他刚从早就用狱妄之瞳看过这娘们,跟贾张氏说得一丝不差。
眼下天色已晚,他懒得跟这娘们嘰嘰歪歪。
“何雨水,我问你。”態度很硬。“你踩她脚的时候,炉子在左侧还是右侧?”
“左侧。”何雨水鼓起勇气看向李大炮,声音很肯定。“我跟她还有炉子正好处於一条直线。”
她做了一个t字手势,“大炮哥,您看,学校里教过的。
她要是救我,脚印怎么会在裤缝中间。
这明摆著,就是把我跟小淮往火坑里踢。”
傻柱猛地反应过来,眼珠子直勾勾地看了一眼秦淮如,又朝著李大炮吆喝起来:“李书记,我想起来了,雨水做的那个手势,跟我跟秦姐看到的一模一样。”
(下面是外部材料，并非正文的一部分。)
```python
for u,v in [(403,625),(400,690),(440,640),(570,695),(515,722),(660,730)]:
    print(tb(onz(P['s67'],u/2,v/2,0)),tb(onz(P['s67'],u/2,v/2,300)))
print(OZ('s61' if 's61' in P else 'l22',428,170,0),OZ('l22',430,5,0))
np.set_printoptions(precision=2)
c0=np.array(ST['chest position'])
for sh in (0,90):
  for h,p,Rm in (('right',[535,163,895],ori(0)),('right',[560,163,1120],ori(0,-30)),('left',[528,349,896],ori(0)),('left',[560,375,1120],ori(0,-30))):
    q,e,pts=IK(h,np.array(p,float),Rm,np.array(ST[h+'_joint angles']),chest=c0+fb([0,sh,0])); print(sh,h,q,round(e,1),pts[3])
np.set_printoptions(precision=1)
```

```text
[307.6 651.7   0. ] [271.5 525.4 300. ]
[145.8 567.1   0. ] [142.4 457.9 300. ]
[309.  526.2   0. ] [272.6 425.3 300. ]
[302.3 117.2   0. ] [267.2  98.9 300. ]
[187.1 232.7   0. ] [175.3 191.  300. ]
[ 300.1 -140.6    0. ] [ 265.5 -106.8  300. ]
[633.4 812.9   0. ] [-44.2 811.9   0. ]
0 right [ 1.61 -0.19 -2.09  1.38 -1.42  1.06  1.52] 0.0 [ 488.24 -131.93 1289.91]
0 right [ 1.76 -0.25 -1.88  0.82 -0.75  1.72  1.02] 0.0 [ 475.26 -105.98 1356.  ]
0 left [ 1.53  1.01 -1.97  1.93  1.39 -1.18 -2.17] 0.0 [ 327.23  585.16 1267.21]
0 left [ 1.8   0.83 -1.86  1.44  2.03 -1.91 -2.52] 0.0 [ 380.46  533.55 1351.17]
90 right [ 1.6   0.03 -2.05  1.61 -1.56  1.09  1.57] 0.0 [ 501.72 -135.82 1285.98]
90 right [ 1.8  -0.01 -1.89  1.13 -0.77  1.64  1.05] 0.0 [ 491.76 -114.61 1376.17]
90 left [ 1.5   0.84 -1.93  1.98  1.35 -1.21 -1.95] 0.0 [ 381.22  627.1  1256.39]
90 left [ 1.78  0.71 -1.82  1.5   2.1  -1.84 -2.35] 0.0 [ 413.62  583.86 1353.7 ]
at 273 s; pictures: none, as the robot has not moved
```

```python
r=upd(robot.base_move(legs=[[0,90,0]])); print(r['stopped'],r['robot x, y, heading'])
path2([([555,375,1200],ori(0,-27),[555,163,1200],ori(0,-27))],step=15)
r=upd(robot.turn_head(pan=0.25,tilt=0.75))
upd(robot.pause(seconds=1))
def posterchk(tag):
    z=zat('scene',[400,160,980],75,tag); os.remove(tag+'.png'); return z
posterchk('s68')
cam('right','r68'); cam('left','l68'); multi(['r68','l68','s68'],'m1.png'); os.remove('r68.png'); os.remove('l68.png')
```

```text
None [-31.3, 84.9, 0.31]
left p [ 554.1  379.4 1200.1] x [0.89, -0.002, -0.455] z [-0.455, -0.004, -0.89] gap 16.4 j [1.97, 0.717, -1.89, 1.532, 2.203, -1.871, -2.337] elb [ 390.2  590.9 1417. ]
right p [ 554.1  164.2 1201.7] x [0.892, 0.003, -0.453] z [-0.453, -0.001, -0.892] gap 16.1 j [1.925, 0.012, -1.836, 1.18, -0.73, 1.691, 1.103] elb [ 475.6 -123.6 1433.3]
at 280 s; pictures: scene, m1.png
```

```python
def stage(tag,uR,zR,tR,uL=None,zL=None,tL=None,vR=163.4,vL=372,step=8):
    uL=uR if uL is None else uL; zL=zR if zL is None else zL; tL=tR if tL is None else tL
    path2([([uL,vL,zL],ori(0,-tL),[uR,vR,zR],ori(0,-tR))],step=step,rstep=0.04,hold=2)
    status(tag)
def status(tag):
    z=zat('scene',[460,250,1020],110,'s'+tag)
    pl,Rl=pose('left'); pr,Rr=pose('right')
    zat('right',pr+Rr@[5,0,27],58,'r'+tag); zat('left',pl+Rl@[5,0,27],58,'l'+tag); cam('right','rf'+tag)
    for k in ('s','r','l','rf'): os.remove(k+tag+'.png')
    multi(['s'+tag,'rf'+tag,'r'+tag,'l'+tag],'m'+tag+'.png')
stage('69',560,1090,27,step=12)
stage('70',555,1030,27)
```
秦淮如点点头,轻声附和:“李书记,门口跟炉子就五米远,我肯定没看错。
那会屋里还亮著灯呢!”
得嘞,人证、物证、逻辑链齐全了。
到了这时候,何大清要是再看不明白,脑子可以拿去涮锅子了。
“白菊花,老子糙你亲娘祖奶奶!”她气得呼吸急喘,跑上去就是拳打脚踢。
“亏老子还以为你是冤枉的,没想到你的心这么狠…”
“啊…大清…”她抱著头,蜷缩著身子,还在强行狡辩,“別打了,別打了,我真不是故意的。”
死鸭子嘴硬,说得就是这样的人。
傻柱瞅见老爹浪子回头,欣慰的跑上前搭把手。
“爸,放开那个寡妇,让我先。”
秦淮如也不甘落后,把孩子往田淑兰怀里一塞,扭著磨盘大腚加入了群殴。
“傻柱,使劲儿打,往死里打。”
好傢伙,当爹的带著儿子、儿媳妇,殴打自己的二婚娘们儿。
贾张氏双手抱胸,斜睨著她们,一脸不屑。
“什么玩意儿,连打人都不会!”
她实在看不下眼去了,扯起嗓门嚷嚷:“扒她衣服啊。
把这个烂蹄子、臭表子扒光,扔出院儿去,让她好好凉快凉快。”
傻柱一听这话,顿时打了鸡血。
“就按这个办。”他猛地蹲下身,薅住白寡妇的棉裤,就要往下拖。
何大清刚要制止,眼前露出半拉子腚。
白寡妇感觉屁股一凉,尤其是一双指甲盖,划得她火辣辣得疼,顿时反应过来了。
“傻柱,你住手,住手啊,我可是你后妈,是你后妈啊…”
这么精彩的画面,院里人几乎都把眼珠子粘了上去。